A minimum nut dose of 30 g may be required to elicit benefits for inflammatory markers [23
]. The current study used a relatively large dose of nuts (~50–70 g), so this was not likely to be a limiting factor. A more likely reason is the population studied; subjects had CRP levels within the normal range for a healthy population at baseline. Despite no observed improvements in cardio-metabolic outcomes, epidemiological studies suggest that prolonged peanut consumption in this population may help to maintain cardio-metabolic health over time [1
A strength of this study was the randomised, controlled cross-over design which assessed the effects of high oleic peanuts in the same individuals, hence reducing between subject variability. Another strength was high compliance with the consumption of peanuts and with the nut free diet, as assessed by food diary entries and returned peanut packages. The study also controlled for physical activity levels, with subjects requested to maintain similar physical activity levels throughout the study.

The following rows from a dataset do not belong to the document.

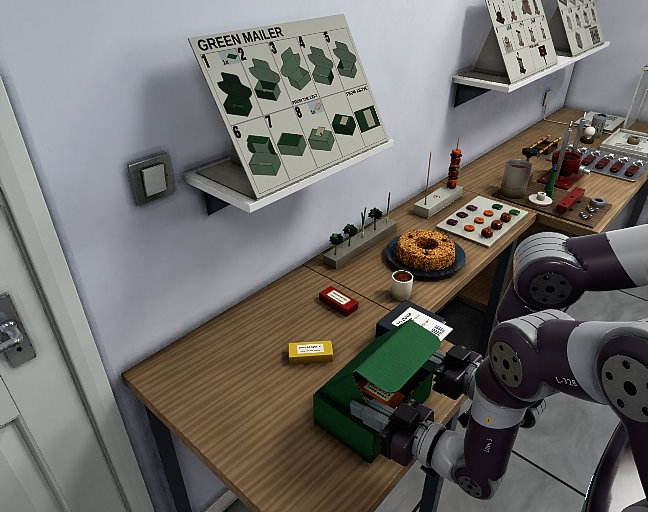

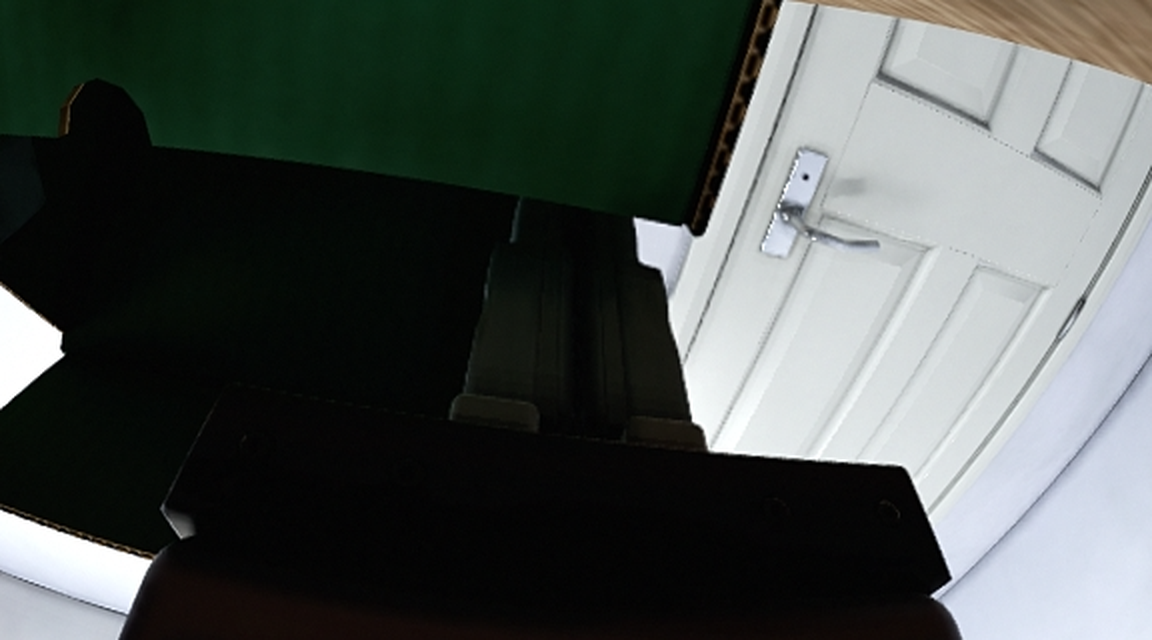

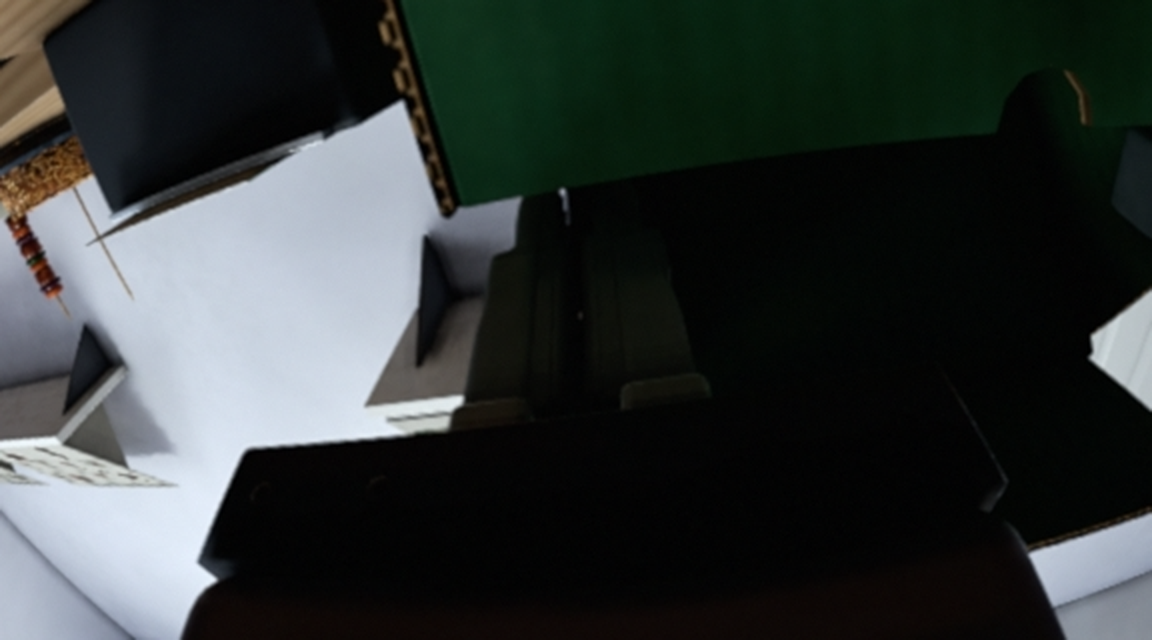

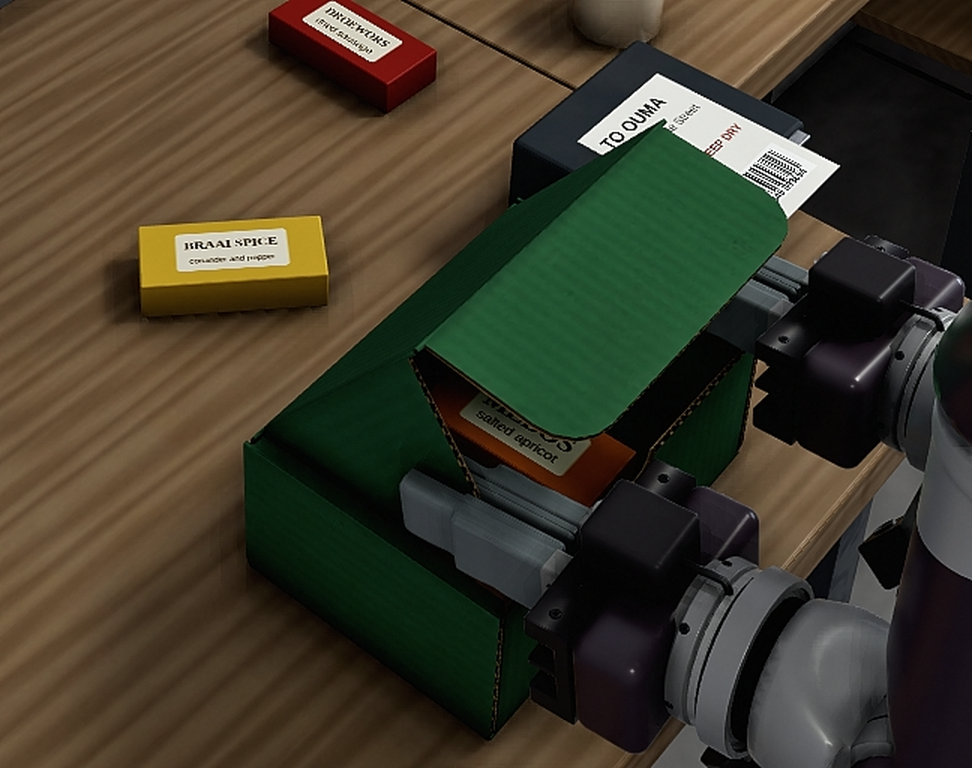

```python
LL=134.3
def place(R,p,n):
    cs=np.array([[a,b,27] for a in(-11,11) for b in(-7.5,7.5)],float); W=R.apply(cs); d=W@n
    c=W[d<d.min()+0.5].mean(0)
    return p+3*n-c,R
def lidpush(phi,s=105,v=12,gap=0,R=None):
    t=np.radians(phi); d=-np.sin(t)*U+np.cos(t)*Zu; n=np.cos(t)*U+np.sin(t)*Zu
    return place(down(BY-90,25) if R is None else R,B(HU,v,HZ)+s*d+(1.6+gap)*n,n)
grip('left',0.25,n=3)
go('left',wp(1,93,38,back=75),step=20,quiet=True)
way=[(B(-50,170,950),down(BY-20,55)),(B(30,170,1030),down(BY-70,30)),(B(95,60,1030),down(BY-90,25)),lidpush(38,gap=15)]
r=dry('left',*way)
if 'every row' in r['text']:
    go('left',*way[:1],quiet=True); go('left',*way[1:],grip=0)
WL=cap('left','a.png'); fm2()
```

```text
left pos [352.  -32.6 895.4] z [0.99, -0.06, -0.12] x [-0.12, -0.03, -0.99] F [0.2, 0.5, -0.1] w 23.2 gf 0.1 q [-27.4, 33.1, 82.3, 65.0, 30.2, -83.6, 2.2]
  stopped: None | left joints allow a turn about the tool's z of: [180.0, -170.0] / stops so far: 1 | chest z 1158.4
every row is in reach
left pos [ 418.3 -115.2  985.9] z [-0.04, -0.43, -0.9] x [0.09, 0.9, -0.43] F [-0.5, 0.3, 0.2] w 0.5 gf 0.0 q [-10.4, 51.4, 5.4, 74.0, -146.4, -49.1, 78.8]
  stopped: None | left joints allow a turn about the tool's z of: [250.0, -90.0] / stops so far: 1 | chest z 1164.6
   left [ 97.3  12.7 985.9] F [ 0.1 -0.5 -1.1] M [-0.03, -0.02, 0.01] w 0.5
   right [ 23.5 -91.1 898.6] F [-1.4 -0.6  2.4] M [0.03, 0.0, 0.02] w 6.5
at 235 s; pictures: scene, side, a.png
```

One of the limitations of the study was the inability to double-blind the intervention; however, data collection and data entry was blinded to minimise investigator bias. Another limitation was the high dose (actual intake of 50–70 g for both males and females) of peanuts used as proof of concept. A dose of 42 g/day recommended by The American Heart Association for reduction of cardiovascular disease (CVD) may still provide some cardio-metabolic benefits; however, this needs to be confirmed with further investigation. This study did not include a washout period; however, the control phase was a habitual (nut free) diet for 12 weeks, allowing sufficient time for reversal of any effects of peanut consumption [74
]. Another limitation was only one blood sample was taken at each intervention period which would not have detected intra-individual variation of lipids.
Due to budget constraints, it was not possible to measure fat excretion and energy expenditure directly, which may have provided information on a possible mechanism for the observed weight maintenance and body fat despite an increase in energy intake. Future studies should consider these outcomes.